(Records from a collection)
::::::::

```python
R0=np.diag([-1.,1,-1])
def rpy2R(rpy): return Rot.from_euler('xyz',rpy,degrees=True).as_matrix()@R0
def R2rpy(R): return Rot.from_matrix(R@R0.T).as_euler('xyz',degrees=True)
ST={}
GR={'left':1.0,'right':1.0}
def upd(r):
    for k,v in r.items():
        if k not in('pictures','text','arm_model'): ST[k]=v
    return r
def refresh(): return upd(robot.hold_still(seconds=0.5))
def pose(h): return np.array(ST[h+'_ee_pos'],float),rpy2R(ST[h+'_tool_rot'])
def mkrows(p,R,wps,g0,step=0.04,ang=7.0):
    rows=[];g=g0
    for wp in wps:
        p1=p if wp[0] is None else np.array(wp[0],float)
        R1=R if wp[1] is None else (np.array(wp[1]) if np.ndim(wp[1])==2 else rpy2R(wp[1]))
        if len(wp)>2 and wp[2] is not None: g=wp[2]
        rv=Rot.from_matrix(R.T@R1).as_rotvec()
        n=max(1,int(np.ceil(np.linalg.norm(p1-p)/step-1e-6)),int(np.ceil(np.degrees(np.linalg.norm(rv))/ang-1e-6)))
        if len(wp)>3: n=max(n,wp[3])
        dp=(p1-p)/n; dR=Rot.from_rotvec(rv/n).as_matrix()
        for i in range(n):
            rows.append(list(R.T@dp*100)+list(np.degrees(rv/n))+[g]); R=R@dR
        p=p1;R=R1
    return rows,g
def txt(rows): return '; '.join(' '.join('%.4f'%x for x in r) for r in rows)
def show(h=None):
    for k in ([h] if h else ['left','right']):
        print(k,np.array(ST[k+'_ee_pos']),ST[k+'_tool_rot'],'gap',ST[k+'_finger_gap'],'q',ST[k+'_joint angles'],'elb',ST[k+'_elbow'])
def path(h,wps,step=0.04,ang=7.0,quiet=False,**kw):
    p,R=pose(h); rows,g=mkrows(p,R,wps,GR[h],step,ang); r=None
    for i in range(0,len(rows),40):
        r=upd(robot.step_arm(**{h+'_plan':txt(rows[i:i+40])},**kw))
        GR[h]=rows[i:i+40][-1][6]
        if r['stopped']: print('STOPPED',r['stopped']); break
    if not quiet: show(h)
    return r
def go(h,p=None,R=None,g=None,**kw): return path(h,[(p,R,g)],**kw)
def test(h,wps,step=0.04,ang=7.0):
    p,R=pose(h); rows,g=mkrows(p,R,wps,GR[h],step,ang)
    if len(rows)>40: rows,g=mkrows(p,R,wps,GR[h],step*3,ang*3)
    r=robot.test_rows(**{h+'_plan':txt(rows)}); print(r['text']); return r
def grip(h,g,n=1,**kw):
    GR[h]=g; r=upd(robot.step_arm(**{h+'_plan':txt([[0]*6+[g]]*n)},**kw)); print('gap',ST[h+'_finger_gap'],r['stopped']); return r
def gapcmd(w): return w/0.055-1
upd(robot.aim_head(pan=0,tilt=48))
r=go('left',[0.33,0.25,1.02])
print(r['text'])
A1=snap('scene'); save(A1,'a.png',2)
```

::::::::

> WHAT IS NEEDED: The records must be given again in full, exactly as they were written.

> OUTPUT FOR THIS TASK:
```python
R0=np.diag([-1.,1,-1])
def rpy2R(rpy): return Rot.from_euler('xyz',rpy,degrees=True).as_matrix()@R0
def R2rpy(R): return Rot.from_matrix(R@R0.T).as_euler('xyz',degrees=True)
ST={}
GR={'left':1.0,'right':1.0}
def upd(r):
    for k,v in r.items():
        if k not in('pictures','text','arm_model'): ST[k]=v
    return r
def refresh(): return upd(robot.hold_still(seconds=0.5))
def pose(h): return np.array(ST[h+'_ee_pos'],float),rpy2R(ST[h+'_tool_rot'])
def mkrows(p,R,wps,g0,step=0.04,ang=7.0):
    rows=[];g=g0
    for wp in wps:
        p1=p if wp[0] is None else np.array(wp[0],float)
        R1=R if wp[1] is None else (np.array(wp[1]) if np.ndim(wp[1])==2 else rpy2R(wp[1]))
        if len(wp)>2 and wp[2] is not None: g=wp[2]
        rv=Rot.from_matrix(R.T@R1).as_rotvec()
        n=max(1,int(np.ceil(np.linalg.norm(p1-p)/step-1e-6)),int(np.ceil(np.degrees(np.linalg.norm(rv))/ang-1e-6)))
        if len(wp)>3: n=max(n,wp[3])
        dp=(p1-p)/n; dR=Rot.from_rotvec(rv/n).as_matrix()
        for i in range(n):
            rows.append(list(R.T@dp*100)+list(np.degrees(rv/n))+[g]); R=R@dR
        p=p1;R=R1
    return rows,g
def txt(rows): return '; '.join(' '.join('%.4f'%x for x in r) for r in rows)
def show(h=None):
    for k in ([h] if h else ['left','right']):
        print(k,np.array(ST[k+'_ee_pos']),ST[k+'_tool_rot'],'gap',ST[k+'_finger_gap'],'q',ST[k+'_joint angles'],'elb',ST[k+'_elbow'])
def path(h,wps,step=0.04,ang=7.0,quiet=False,**kw):
    p,R=pose(h); rows,g=mkrows(p,R,wps,GR[h],step,ang); r=None
    for i in range(0,len(rows),40):
        r=upd(robot.step_arm(**{h+'_plan':txt(rows[i:i+40])},**kw))
        GR[h]=rows[i:i+40][-1][6]
        if r['stopped']: print('STOPPED',r['stopped']); break
    if not quiet: show(h)
    return r
def go(h,p=None,R=None,g=None,**kw): return path(h,[(p,R,g)],**kw)
def test(h,wps,step=0.04,ang=7.0):
    p,R=pose(h); rows,g=mkrows(p,R,wps,GR[h],step,ang)
    if len(rows)>40: rows,g=mkrows(p,R,wps,GR[h],step*3,ang*3)
    r=robot.test_rows(**{h+'_plan':txt(rows)}); print(r['text']); return r
def grip(h,g,n=1,**kw):
    GR[h]=g; r=upd(robot.step_arm(**{h+'_plan':txt([[0]*6+[g]]*n)},**kw)); print('gap',ST[h+'_finger_gap'],r['stopped']); return r
def gapcmd(w): return w/0.055-1
upd(robot.aim_head(pan=0,tilt=48))
r=go('left',[0.33,0.25,1.02])
print(r['text'])
A1=snap('scene'); save(A1,'a.png',2)
```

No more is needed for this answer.